D’ailleurs, les échanges de feu entre garde-frontières algériens et marocains attestent la persistance et la vigueur de l’antagonisme; ainsi qu’une confrontation directe à Amgala (1976), au Sahara occidental. En effet, après la « guerre des sables », l’Algérie arme les indépendantistes du Front Polisario (financés aussi par la Libye) entré en conflit avec le Maroc.
L’avenir de l’Union du Maghreb arabe en jeu
Au-delà de la coopération bilatérale algéro-marocaine, c’est l’avenir de l’Union du Maghreb arabe qui en jeu. Déjà au ralenti, cette organisation devrait être le levier idoine pour répondre aux enjeux communs de la région: sécurité, réchauffement climatique, etc.

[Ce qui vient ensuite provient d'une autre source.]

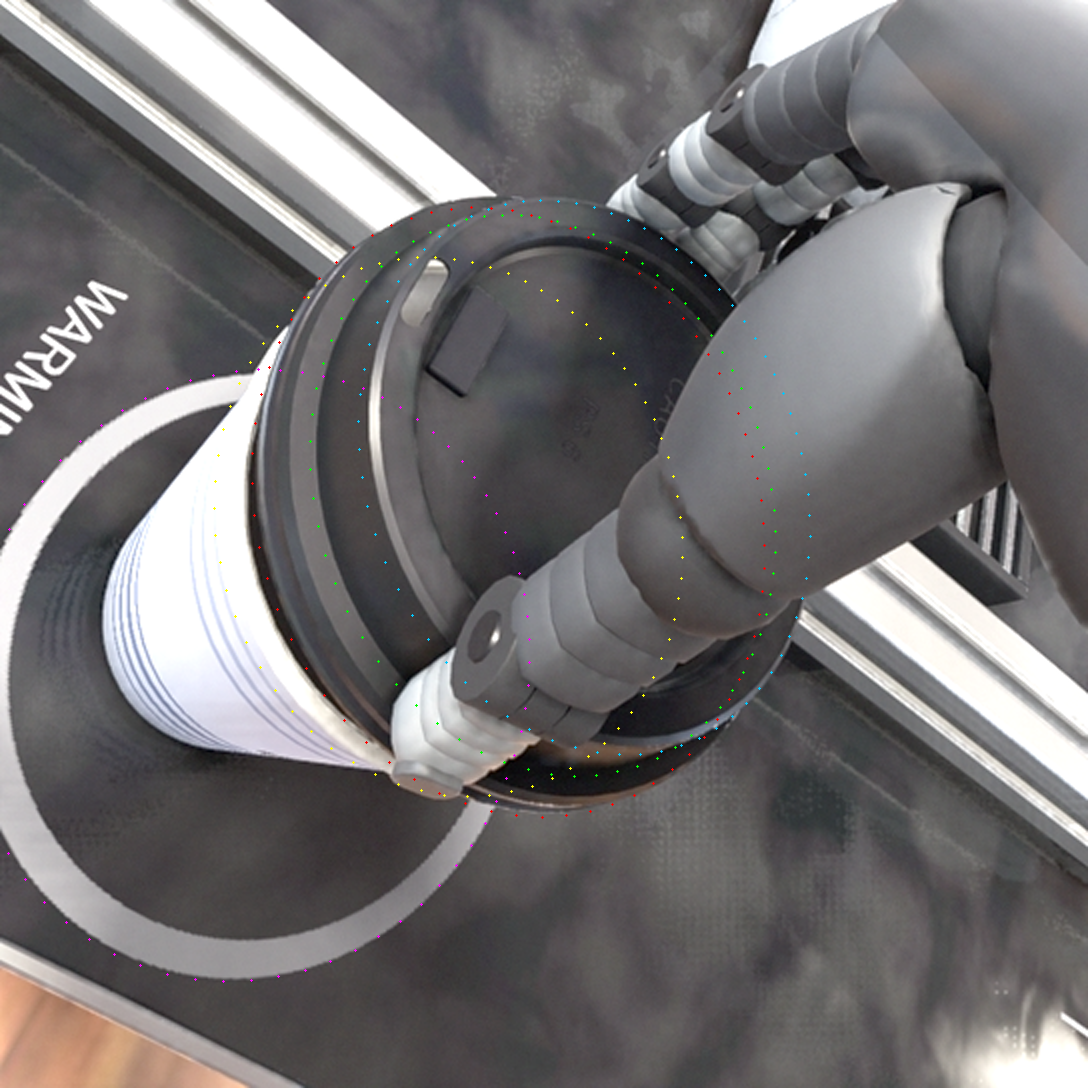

Or la glaciation des relations entre ces deux principales puissances nationales du Maghreb bloquent de facto toute capacité d’action réelle de l’UMA et empêche tout progrès significatif en faveur de l’intégration de la région méditerranéenne. Enfin, le statu quo est propice au développement d’un nouveau foyer de trafics et de bases-arrières pour des groupes djihadistes déjà actifs dans les régions du Sahara (Tunisie, Algérie) et du Sahel.
La sortie de l’impasse est donc impérieuse pour la stabilité et la sécurité de la rive sud-ouest de la Méditerranée. Seul un règlement définitif dans le cadre des Nations Unies contribuera utilement à la sécurité et à la stabilisation de la région sahélo-saharienne.